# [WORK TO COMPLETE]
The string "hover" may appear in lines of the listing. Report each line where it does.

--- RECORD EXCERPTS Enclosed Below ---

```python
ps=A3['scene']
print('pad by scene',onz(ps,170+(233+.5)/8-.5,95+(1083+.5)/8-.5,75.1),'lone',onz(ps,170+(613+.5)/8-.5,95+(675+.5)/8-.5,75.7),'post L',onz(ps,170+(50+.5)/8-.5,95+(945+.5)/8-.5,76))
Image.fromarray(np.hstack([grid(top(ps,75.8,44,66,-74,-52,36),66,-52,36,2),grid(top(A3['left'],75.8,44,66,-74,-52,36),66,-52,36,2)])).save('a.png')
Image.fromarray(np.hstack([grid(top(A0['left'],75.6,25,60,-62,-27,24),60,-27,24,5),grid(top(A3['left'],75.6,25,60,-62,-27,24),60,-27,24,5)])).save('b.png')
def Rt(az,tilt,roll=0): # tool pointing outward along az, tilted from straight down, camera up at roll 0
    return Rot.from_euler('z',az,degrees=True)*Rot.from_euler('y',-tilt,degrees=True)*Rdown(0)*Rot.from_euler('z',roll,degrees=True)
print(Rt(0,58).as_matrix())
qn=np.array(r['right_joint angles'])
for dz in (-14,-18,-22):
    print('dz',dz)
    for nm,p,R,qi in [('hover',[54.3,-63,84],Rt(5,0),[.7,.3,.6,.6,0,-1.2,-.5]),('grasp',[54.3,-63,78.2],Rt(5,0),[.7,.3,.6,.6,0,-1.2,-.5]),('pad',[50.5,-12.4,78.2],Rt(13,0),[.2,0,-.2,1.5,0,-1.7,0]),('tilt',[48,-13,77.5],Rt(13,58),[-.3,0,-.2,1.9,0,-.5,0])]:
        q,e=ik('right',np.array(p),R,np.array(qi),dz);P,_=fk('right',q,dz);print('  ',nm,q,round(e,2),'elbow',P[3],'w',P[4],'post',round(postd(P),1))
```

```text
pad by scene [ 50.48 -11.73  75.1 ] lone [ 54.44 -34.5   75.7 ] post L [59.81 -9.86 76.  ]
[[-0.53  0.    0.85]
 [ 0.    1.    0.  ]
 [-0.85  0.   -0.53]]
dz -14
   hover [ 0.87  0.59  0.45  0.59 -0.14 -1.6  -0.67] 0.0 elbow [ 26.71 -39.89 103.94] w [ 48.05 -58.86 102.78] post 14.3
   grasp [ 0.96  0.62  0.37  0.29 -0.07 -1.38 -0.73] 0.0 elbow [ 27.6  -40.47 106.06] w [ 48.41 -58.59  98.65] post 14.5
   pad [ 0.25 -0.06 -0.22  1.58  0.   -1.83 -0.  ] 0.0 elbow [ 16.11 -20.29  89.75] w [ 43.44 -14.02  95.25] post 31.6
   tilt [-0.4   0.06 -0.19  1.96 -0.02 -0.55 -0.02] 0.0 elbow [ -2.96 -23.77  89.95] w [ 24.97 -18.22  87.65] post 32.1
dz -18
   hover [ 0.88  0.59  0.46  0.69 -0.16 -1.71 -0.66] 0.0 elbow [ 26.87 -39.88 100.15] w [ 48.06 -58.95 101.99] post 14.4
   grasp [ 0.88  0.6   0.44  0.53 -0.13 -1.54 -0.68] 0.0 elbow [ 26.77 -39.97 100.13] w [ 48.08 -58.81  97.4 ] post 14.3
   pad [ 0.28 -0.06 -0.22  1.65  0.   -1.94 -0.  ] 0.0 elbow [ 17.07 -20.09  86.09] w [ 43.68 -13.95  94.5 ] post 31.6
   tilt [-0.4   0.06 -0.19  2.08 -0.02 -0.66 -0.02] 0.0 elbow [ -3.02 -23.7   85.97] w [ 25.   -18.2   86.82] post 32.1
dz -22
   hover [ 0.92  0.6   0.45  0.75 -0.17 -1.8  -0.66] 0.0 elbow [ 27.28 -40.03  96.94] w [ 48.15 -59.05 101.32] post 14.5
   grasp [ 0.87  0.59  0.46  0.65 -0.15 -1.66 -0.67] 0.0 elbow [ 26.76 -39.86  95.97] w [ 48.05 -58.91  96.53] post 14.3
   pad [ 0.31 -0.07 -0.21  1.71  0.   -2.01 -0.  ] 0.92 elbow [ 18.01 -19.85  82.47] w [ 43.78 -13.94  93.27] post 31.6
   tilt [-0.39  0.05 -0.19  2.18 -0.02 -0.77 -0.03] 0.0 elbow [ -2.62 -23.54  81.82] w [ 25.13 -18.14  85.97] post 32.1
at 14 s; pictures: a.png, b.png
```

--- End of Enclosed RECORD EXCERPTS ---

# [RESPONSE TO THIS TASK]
    for nm,p,R,qi in [('hover',[54.3,-63,84],Rt(5,0),[.7,.3,.6,.6,0,-1.2,-.5]),('grasp',[54.3,-63,78.2],Rt(5,0),[.7,.3,.6,.6,0,-1.2,-.5]),('pad',[50.5,-12.4,78.2],Rt(13,0),[.2,0,-.2,1.5,0,-1.7,0]),('tilt',[48,-13,77.5],Rt(13,58),[-.3,0,-.2,1.9,0,-.5,0])]:
   hover [ 0.87  0.59  0.45  0.59 -0.14 -1.6  -0.67] 0.0 elbow [ 26.71 -39.89 103.94] w [ 48.05 -58.86 102.78] post 14.3
   hover [ 0.88  0.59  0.46  0.69 -0.16 -1.71 -0.66] 0.0 elbow [ 26.87 -39.88 100.15] w [ 48.06 -58.95 101.99] post 14.4
   hover [ 0.92  0.6   0.45  0.75 -0.17 -1.8  -0.66] 0.0 elbow [ 27.28 -40.03  96.94] w [ 48.15 -59.05 101.32] post 14.5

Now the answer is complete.